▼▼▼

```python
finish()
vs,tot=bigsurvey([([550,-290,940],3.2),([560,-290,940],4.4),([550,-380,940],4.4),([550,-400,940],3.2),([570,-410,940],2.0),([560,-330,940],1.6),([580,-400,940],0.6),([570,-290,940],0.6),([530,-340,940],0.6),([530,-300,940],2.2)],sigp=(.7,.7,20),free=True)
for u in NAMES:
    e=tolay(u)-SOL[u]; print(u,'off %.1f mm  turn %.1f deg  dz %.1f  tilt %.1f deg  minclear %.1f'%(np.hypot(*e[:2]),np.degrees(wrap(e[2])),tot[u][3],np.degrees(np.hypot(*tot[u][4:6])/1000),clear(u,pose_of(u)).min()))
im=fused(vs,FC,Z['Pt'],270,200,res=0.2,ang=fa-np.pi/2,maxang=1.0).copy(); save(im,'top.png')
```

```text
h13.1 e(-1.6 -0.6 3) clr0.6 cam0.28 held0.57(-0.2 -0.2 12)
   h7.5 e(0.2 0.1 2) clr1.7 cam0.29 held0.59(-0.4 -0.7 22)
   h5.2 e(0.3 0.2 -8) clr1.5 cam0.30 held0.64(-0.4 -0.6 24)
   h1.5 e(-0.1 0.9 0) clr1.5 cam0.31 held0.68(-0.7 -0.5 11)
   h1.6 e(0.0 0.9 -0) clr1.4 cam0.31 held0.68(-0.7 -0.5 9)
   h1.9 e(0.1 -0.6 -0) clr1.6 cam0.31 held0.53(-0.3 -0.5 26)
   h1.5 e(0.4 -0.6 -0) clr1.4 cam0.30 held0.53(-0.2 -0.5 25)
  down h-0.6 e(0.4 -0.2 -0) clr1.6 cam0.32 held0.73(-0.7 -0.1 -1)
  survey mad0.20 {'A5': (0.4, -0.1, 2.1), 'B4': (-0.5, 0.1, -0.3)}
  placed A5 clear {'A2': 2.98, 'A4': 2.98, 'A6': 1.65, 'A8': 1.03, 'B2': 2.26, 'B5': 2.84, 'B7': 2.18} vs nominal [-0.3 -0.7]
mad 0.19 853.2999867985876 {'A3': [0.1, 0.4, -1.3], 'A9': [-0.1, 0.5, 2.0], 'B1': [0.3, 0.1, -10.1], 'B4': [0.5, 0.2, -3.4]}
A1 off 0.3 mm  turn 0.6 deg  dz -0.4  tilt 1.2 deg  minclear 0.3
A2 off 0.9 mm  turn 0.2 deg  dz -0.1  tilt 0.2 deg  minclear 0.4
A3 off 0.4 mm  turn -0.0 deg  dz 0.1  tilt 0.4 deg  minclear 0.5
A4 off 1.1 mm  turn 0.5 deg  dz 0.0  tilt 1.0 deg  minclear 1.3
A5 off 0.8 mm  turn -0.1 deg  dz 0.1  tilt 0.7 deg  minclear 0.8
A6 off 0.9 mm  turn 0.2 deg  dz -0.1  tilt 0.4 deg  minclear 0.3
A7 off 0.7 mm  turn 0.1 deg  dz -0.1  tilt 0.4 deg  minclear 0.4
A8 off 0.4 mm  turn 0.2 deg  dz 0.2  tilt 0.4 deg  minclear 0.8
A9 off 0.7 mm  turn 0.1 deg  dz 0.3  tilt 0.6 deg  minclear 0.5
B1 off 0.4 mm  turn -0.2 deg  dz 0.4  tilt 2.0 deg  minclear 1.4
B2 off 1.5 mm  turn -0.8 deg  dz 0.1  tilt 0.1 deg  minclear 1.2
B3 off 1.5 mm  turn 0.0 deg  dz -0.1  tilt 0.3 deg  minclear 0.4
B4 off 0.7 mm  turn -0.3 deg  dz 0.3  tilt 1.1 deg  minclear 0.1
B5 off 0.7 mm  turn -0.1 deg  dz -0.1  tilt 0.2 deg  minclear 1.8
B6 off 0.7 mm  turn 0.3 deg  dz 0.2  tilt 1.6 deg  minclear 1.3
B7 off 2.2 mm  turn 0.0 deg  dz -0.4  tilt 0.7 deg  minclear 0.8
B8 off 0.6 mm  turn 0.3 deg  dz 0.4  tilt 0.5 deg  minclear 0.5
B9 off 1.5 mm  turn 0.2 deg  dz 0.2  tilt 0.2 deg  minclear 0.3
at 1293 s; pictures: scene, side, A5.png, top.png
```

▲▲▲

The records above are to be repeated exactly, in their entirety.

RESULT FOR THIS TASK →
```python
finish()
vs,tot=bigsurvey([([550,-290,940],3.2),([560,-290,940],4.4),([550,-380,940],4.4),([550,-400,940],3.2),([570,-410,940],2.0),([560,-330,940],1.6),([580,-400,940],0.6),([570,-290,940],0.6),([530,-340,940],0.6),([530,-300,940],2.2)],sigp=(.7,.7,20),free=True)
for u in NAMES:
    e=tolay(u)-SOL[u]; print(u,'off %.1f mm  turn %.1f deg  dz %.1f  tilt %.1f deg  minclear %.1f'%(np.hypot(*e[:2]),np.degrees(wrap(e[2])),tot[u][3],np.degrees(np.hypot(*tot[u][4:6])/1000),clear(u,pose_of(u)).min()))
im=fused(vs,FC,Z['Pt'],270,200,res=0.2,ang=fa-np.pi/2,maxang=1.0).copy(); save(im,'top.png')
```

```text
h13.1 e(-1.6 -0.6 3) clr0.6 cam0.28 held0.57(-0.2 -0.2 12)
   h7.5 e(0.2 0.1 2) clr1.7 cam0.29 held0.59(-0.4 -0.7 22)
   h5.2 e(0.3 0.2 -8) clr1.5 cam0.30 held0.64(-0.4 -0.6 24)
   h1.5 e(-0.1 0.9 0) clr1.5 cam0.31 held0.68(-0.7 -0.5 11)
   h1.6 e(0.0 0.9 -0) clr1.4 cam0.31 held0.68(-0.7 -0.5 9)
   h1.9 e(0.1 -0.6 -0) clr1.6 cam0.31 held0.53(-0.3 -0.5 26)
   h1.5 e(0.4 -0.6 -0) clr1.4 cam0.30 held0.53(-0.2 -0.5 25)
  down h-0.6 e(0.4 -0.2 -0) clr1.6 cam0.32 held0.73(-0.7 -0.1 -1)
  survey mad0.20 {'A5': (0.4, -0.1, 2.1), 'B4': (-0.5, 0.1, -0.3)}
  placed A5 clear {'A2': 2.98, 'A4': 2.98, 'A6': 1.65, 'A8': 1.03, 'B2': 2.26, 'B5': 2.84, 'B7': 2.18} vs nominal [-0.3 -0.7]
mad 0.19 853.2999867985876 {'A3': [0.1, 0.4, -1.3], 'A9': [-0.1, 0.5, 2.0], 'B1': [0.3, 0.1, -10.1], 'B4': [0.5, 0.2, -3.4]}
A1 off 0.3 mm  turn 0.6 deg  dz -0.4  tilt 1.2 deg  minclear 0.3
A2 off 0.9 mm  turn 0.2 deg  dz -0.1  tilt 0.2 deg  minclear 0.4
A3 off 0.4 mm  turn -0.0 deg  dz 0.1  tilt 0.4 deg  minclear 0.5
A4 off 1.1 mm  turn 0.5 deg  dz 0.0  tilt 1.0 deg  minclear 1.3
A5 off 0.8 mm  turn -0.1 deg  dz 0.1  tilt 0.7 deg  minclear 0.8
A6 off 0.9 mm  turn 0.2 deg  dz -0.1  tilt 0.4 deg  minclear 0.3
A7 off 0.7 mm  turn 0.1 deg  dz -0.1  tilt 0.4 deg  minclear 0.4
A8 off 0.4 mm  turn 0.2 deg  dz 0.2  tilt 0.4 deg  minclear 0.8
A9 off 0.7 mm  turn 0.1 deg  dz 0.3  tilt 0.6 deg  minclear 0.5
B1 off 0.4 mm  turn -0.2 deg  dz 0.4  tilt 2.0 deg  minclear 1.4
B2 off 1.5 mm  turn -0.8 deg  dz 0.1  tilt 0.1 deg  minclear 1.2
B3 off 1.5 mm  turn 0.0 deg  dz -0.1  tilt 0.3 deg  minclear 0.4
B4 off 0.7 mm  turn -0.3 deg  dz 0.3  tilt 1.1 deg  minclear 0.1
B5 off 0.7 mm  turn -0.1 deg  dz -0.1  tilt 0.2 deg  minclear 1.8
B6 off 0.7 mm  turn 0.3 deg  dz 0.2  tilt 1.6 deg  minclear 1.3
B7 off 2.2 mm  turn 0.0 deg  dz -0.4  tilt 0.7 deg  minclear 0.8
B8 off 0.6 mm  turn 0.3 deg  dz 0.4  tilt 0.5 deg  minclear 0.5
B9 off 1.5 mm  turn 0.2 deg  dz 0.2  tilt 0.2 deg  minclear 0.3
at 1293 s; pictures: scene, side, A5.png, top.png
```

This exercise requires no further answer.